Back in the 1880s through the early 1900s, Europe (and to a lesser degree in America) endured a wave of terror activity – including bombs thrown, and rulers and high officials assassinated. This largely found its roots in the ideologies of, variously, extremist nationalism and Marxist-socialism, together with the dislocations of rapid industrialisation and the growth of a large urban working class. These movements only gave way – temporarily – with the onset of World War I. They returned with even greater force by the end of that war, and then on to the collapse of Europe’s old order.
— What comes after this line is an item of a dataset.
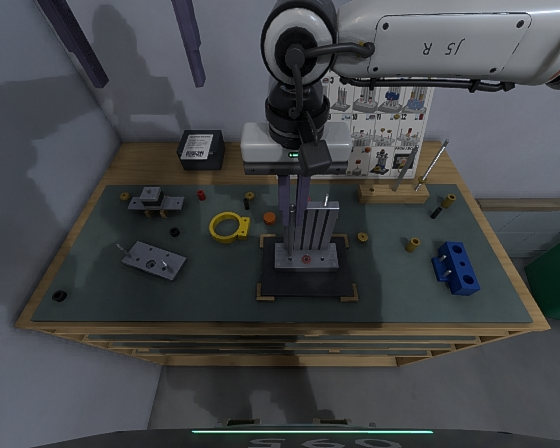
Perhaps the globe must still endure the periodic outbreaks of such violence and increasingly forceful efforts to battle it back down – fuelled by the many conflicts in the Middle East – for years more to come until a new order takes root in the Middle East. And so, maybe Europe’s citizens must come to accept the costs as well as the infringements of civil liberties and life that will be a part of such an effort to push back against urban terror. And just perhaps, despite all the naysayers he encountered when he first broached his idea, maybe Sam Huntington and his view about the inevitable clash of civilizations was on to something both real and terrible after all, something that helps us understand what is happening now, even if his hypothesis offers precious few solutions to help us get out of this, current and real, mess. DM

Photo: A soldier patrols under the Eiffel tower in Paris, France, 14 November 2015. The French government declared a state of emergency, tightened border controls and mobilized 1,500 soldiers in consequence to the 13 November Paris attacks. At least 120 people have been killed in a series of attacks in Paris on 13 November, according to French officials. Eight assailants were killed, seven when they detonated their explosive belts, and one when he was shot by officers, police said. EPA/GUILLAUME HORCAJUELO.